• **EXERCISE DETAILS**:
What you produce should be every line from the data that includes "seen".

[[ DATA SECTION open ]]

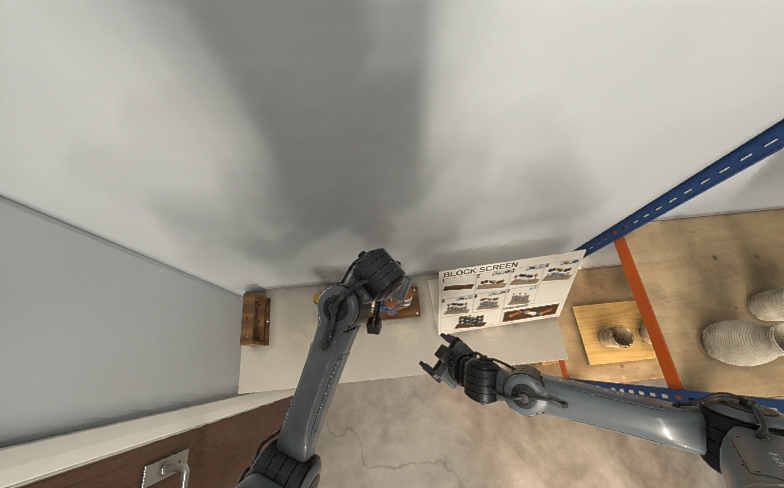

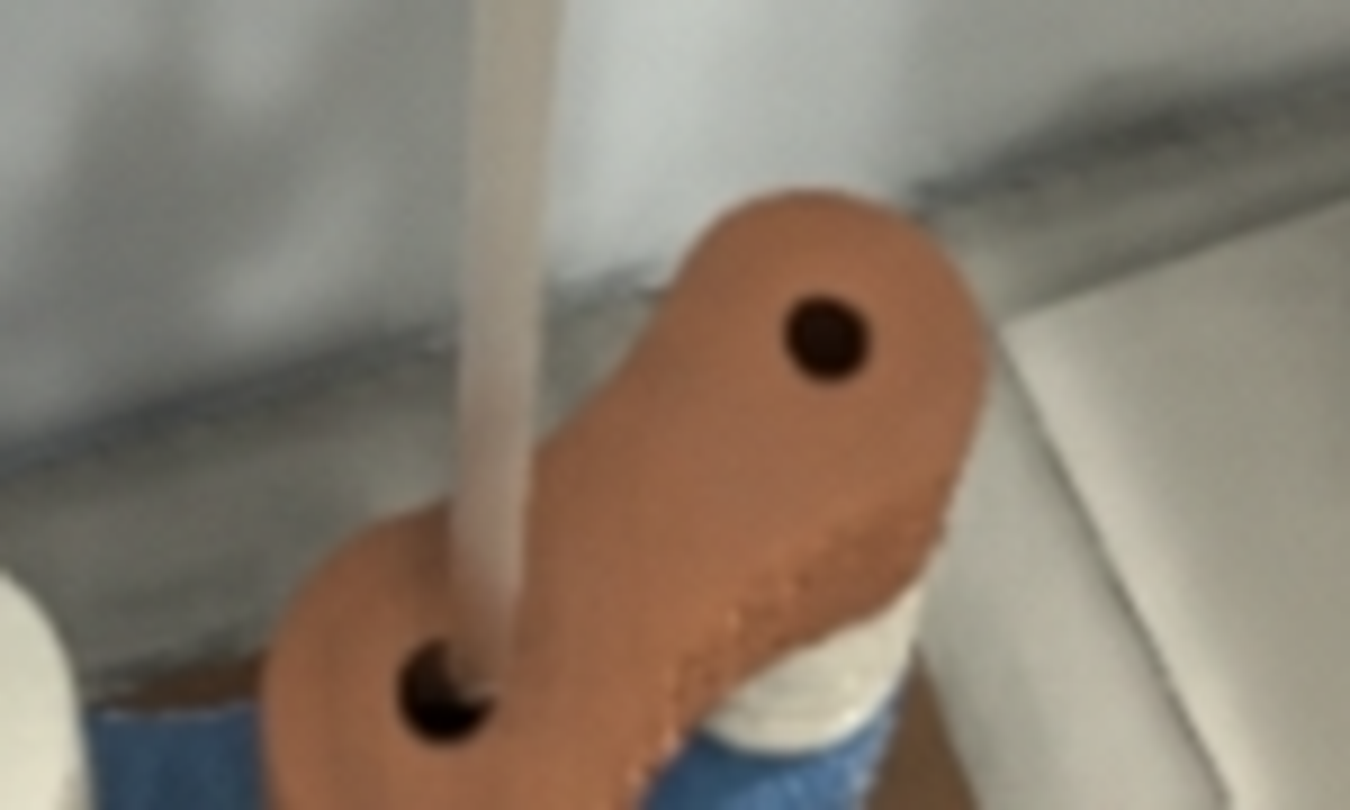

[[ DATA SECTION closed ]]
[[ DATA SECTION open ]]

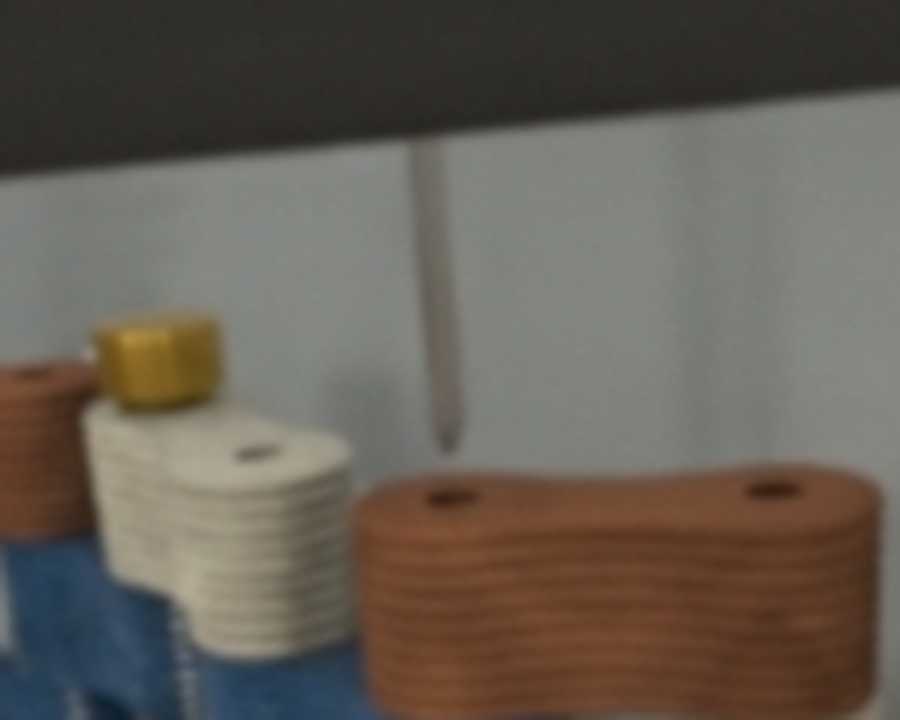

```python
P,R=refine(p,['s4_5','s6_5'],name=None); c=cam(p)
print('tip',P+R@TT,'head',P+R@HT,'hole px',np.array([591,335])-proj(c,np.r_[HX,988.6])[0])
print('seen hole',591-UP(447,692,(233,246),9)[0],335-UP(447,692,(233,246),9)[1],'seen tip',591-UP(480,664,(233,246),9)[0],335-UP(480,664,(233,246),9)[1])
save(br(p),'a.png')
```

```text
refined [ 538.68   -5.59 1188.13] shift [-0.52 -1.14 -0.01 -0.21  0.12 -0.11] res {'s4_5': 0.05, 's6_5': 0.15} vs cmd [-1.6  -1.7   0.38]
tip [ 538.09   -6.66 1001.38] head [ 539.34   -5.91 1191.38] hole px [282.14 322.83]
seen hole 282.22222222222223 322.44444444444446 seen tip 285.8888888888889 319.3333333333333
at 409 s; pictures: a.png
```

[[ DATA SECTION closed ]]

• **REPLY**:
print('seen hole',591-UP(447,692,(233,246),9)[0],335-UP(447,692,(233,246),9)[1],'seen tip',591-UP(480,664,(233,246),9)[0],335-UP(480,664,(233,246),9)[1])
seen hole 282.22222222222223 322.44444444444446 seen tip 285.8888888888889 319.3333333333333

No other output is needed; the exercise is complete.